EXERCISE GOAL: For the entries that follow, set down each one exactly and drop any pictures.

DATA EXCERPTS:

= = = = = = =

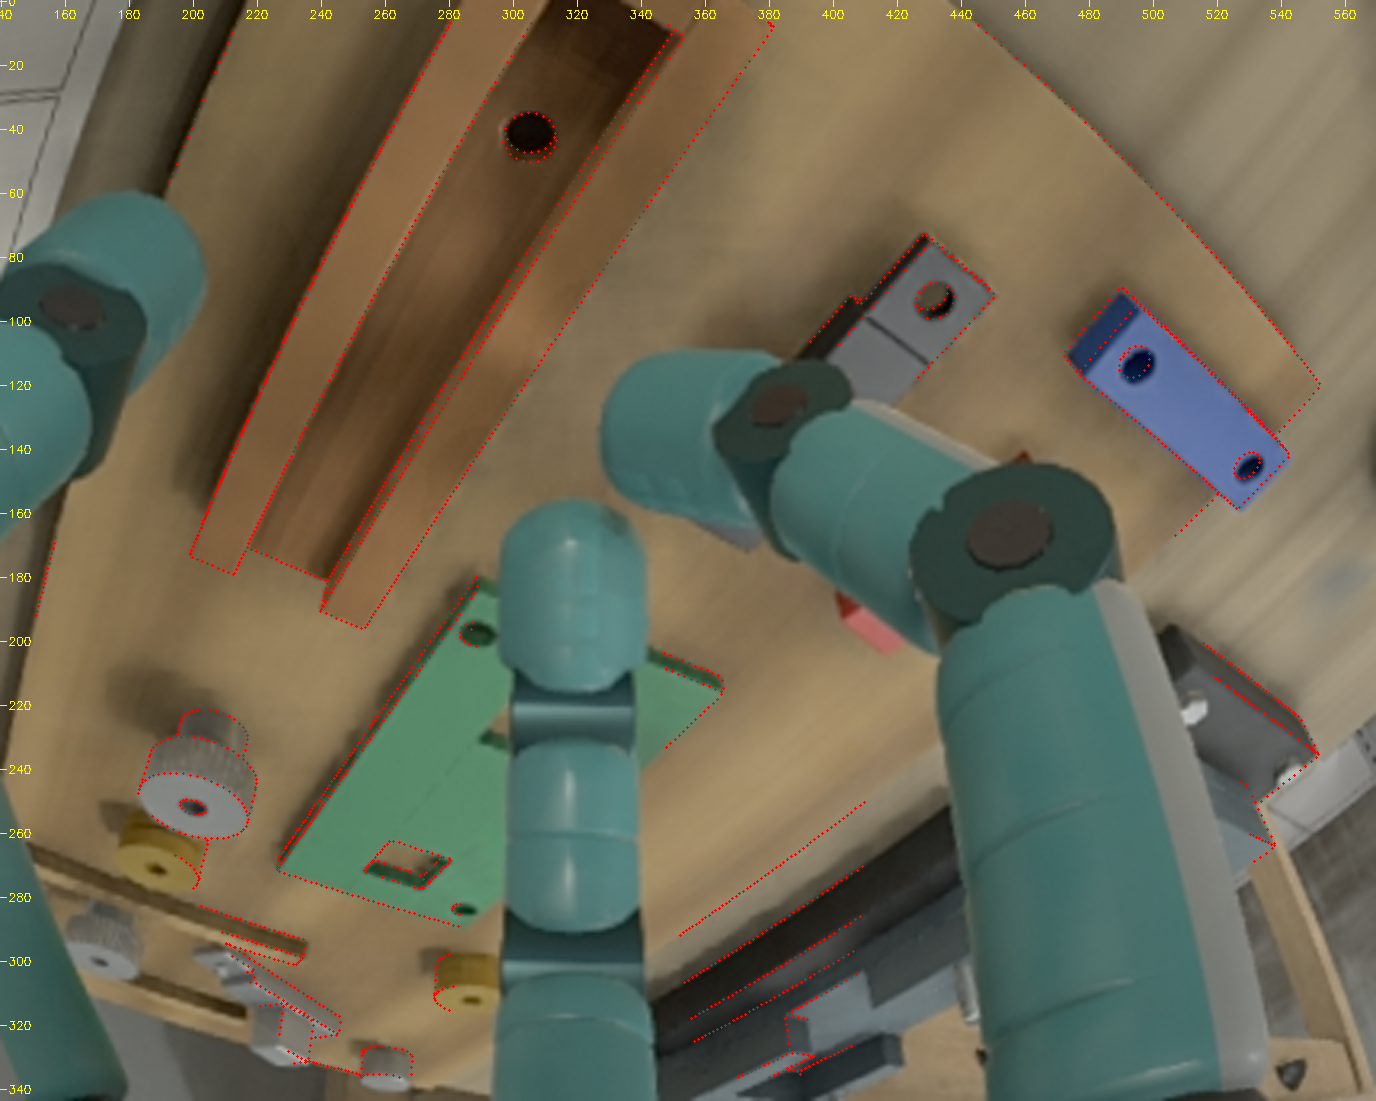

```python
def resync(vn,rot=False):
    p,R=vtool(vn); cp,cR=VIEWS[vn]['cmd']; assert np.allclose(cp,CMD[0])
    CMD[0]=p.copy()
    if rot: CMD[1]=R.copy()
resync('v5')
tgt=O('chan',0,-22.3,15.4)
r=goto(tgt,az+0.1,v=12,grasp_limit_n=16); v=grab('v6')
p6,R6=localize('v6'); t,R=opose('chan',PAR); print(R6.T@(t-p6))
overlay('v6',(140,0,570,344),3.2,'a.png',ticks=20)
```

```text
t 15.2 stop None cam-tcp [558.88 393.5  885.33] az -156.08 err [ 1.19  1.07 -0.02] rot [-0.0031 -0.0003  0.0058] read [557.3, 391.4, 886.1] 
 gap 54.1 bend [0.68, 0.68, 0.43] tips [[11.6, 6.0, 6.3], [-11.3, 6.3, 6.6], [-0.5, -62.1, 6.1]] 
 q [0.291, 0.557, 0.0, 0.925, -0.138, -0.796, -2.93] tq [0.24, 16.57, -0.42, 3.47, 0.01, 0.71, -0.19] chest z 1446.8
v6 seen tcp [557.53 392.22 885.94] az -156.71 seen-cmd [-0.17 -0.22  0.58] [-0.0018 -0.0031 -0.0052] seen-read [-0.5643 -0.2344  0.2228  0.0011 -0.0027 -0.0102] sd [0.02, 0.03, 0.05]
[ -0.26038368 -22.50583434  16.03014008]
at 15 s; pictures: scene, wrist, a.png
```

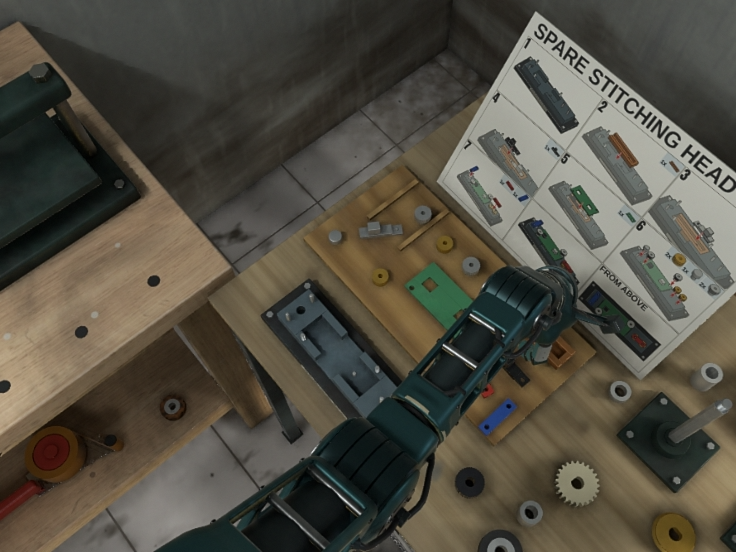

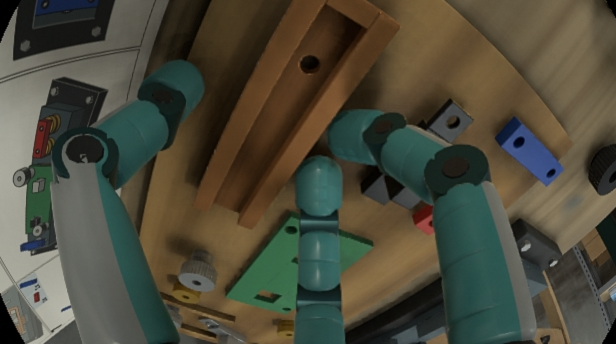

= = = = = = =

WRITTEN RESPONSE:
```python
def resync(vn,rot=False):
    p,R=vtool(vn); cp,cR=VIEWS[vn]['cmd']; assert np.allclose(cp,CMD[0])
    CMD[0]=p.copy()
    if rot: CMD[1]=R.copy()
resync('v5')
tgt=O('chan',0,-22.3,15.4)
r=goto(tgt,az+0.1,v=12,grasp_limit_n=16); v=grab('v6')
p6,R6=localize('v6'); t,R=opose('chan',PAR); print(R6.T@(t-p6))
overlay('v6',(140,0,570,344),3.2,'a.png',ticks=20)
```

```text
t 15.2 stop None cam-tcp [558.88 393.5  885.33] az -156.08 err [ 1.19  1.07 -0.02] rot [-0.0031 -0.0003  0.0058] read [557.3, 391.4, 886.1] 
 gap 54.1 bend [0.68, 0.68, 0.43] tips [[11.6, 6.0, 6.3], [-11.3, 6.3, 6.6], [-0.5, -62.1, 6.1]] 
 q [0.291, 0.557, 0.0, 0.925, -0.138, -0.796, -2.93] tq [0.24, 16.57, -0.42, 3.47, 0.01, 0.71, -0.19] chest z 1446.8
v6 seen tcp [557.53 392.22 885.94] az -156.71 seen-cmd [-0.17 -0.22  0.58] [-0.0018 -0.0031 -0.0052] seen-read [-0.5643 -0.2344  0.2228  0.0011 -0.0027 -0.0102] sd [0.02, 0.03, 0.05]
[ -0.26038368 -22.50583434  16.03014008]
at 15 s; pictures: scene, wrist, a.png
```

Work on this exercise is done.